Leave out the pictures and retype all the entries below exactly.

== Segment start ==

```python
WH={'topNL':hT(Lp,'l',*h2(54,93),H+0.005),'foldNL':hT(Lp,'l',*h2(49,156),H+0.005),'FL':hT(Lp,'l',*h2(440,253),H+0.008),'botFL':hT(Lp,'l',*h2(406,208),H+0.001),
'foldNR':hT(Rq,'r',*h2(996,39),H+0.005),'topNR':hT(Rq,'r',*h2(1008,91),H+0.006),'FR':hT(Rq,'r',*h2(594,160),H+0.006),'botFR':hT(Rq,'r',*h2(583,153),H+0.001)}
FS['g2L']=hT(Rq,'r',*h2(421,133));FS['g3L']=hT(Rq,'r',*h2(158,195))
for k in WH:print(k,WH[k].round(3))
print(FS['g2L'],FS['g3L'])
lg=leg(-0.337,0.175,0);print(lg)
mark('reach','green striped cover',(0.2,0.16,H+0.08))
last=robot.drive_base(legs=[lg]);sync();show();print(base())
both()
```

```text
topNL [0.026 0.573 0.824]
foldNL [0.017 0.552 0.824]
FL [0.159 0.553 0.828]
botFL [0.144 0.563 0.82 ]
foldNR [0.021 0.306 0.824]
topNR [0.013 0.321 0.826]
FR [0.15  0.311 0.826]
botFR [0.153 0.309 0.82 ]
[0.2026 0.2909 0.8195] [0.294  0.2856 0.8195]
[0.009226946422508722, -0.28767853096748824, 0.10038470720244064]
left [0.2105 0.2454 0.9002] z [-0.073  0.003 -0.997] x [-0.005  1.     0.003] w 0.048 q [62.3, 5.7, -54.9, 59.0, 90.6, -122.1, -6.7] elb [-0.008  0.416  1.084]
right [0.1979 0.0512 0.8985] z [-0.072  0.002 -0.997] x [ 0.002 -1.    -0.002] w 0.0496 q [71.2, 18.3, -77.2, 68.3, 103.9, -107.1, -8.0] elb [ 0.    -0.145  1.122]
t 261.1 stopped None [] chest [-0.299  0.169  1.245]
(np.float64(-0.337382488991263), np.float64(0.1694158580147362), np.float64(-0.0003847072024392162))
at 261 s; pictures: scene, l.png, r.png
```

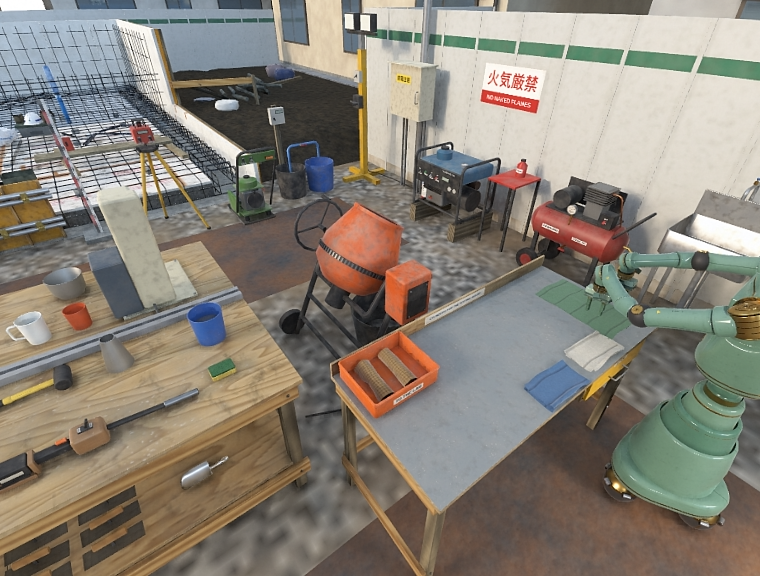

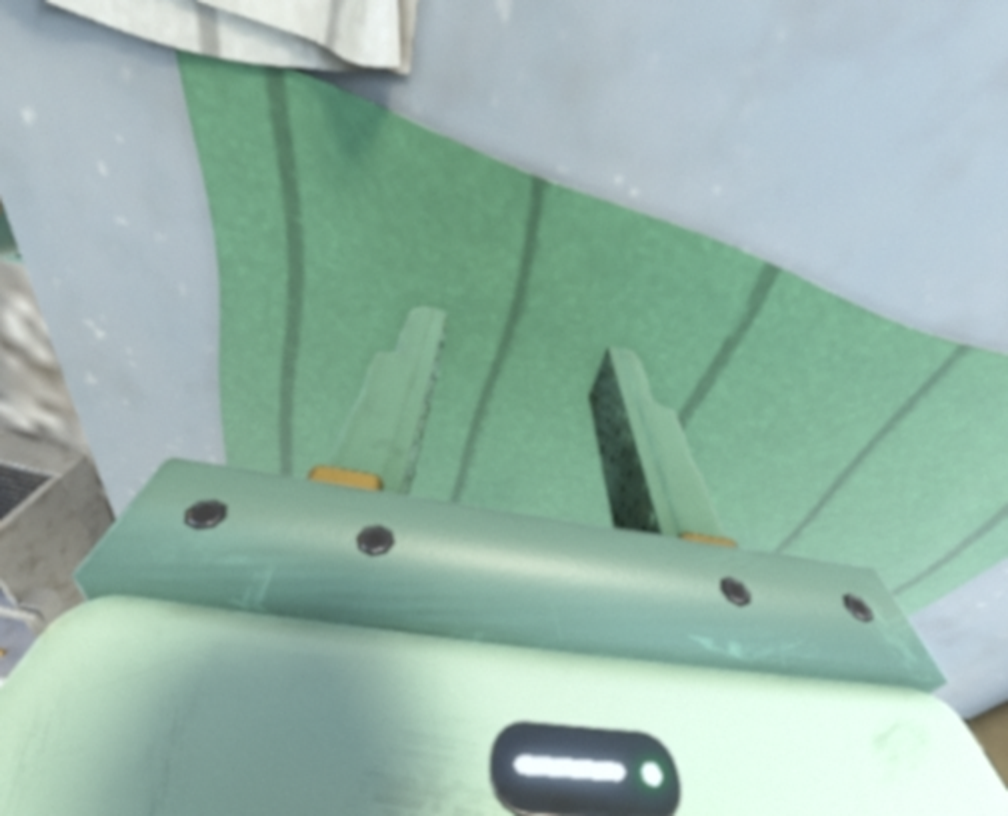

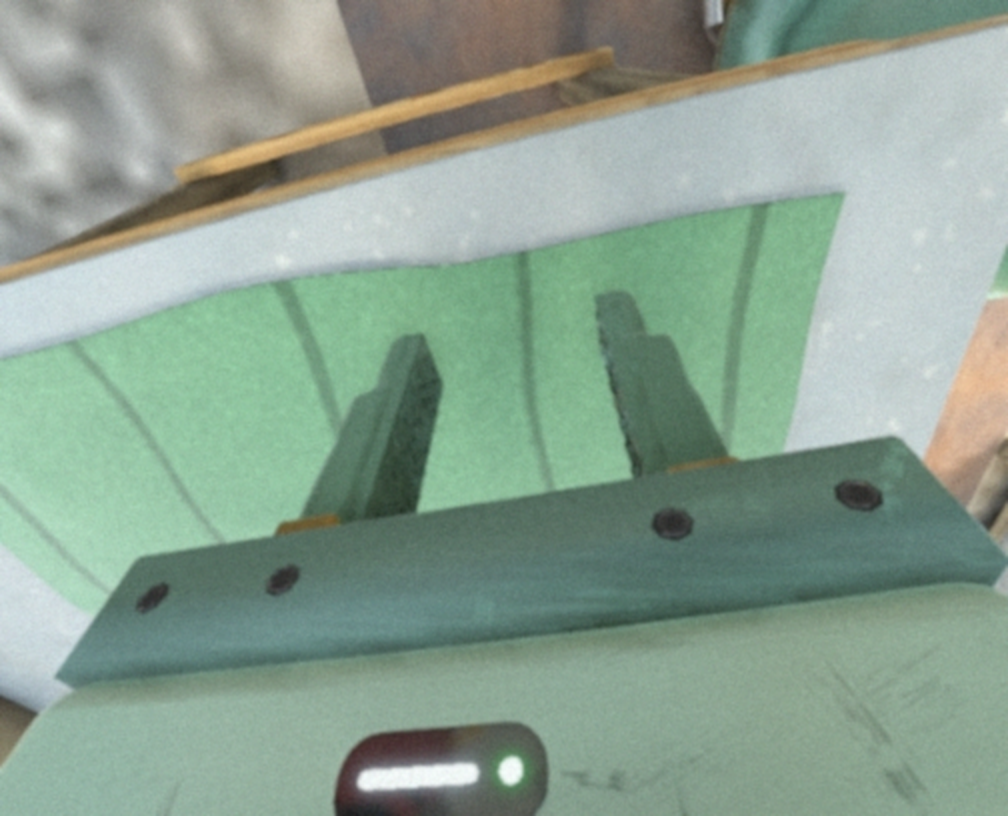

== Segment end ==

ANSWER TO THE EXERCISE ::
```python
WH={'topNL':hT(Lp,'l',*h2(54,93),H+0.005),'foldNL':hT(Lp,'l',*h2(49,156),H+0.005),'FL':hT(Lp,'l',*h2(440,253),H+0.008),'botFL':hT(Lp,'l',*h2(406,208),H+0.001),
'foldNR':hT(Rq,'r',*h2(996,39),H+0.005),'topNR':hT(Rq,'r',*h2(1008,91),H+0.006),'FR':hT(Rq,'r',*h2(594,160),H+0.006),'botFR':hT(Rq,'r',*h2(583,153),H+0.001)}
FS['g2L']=hT(Rq,'r',*h2(421,133));FS['g3L']=hT(Rq,'r',*h2(158,195))
for k in WH:print(k,WH[k].round(3))
print(FS['g2L'],FS['g3L'])
lg=leg(-0.337,0.175,0);print(lg)
mark('reach','green striped cover',(0.2,0.16,H+0.08))
last=robot.drive_base(legs=[lg]);sync();show();print(base())
both()
```

```text
topNL [0.026 0.573 0.824]
foldNL [0.017 0.552 0.824]
FL [0.159 0.553 0.828]
botFL [0.144 0.563 0.82 ]
foldNR [0.021 0.306 0.824]
topNR [0.013 0.321 0.826]
FR [0.15  0.311 0.826]
botFR [0.153 0.309 0.82 ]
[0.2026 0.2909 0.8195] [0.294  0.2856 0.8195]
[0.009226946422508722, -0.28767853096748824, 0.10038470720244064]
left [0.2105 0.2454 0.9002] z [-0.073  0.003 -0.997] x [-0.005  1.     0.003] w 0.048 q [62.3, 5.7, -54.9, 59.0, 90.6, -122.1, -6.7] elb [-0.008  0.416  1.084]
right [0.1979 0.0512 0.8985] z [-0.072  0.002 -0.997] x [ 0.002 -1.    -0.002] w 0.0496 q [71.2, 18.3, -77.2, 68.3, 103.9, -107.1, -8.0] elb [ 0.    -0.145  1.122]
t 261.1 stopped None [] chest [-0.299  0.169  1.245]
(np.float64(-0.337382488991263), np.float64(0.1694158580147362), np.float64(-0.0003847072024392162))
at 261 s; pictures: scene, l.png, r.png
```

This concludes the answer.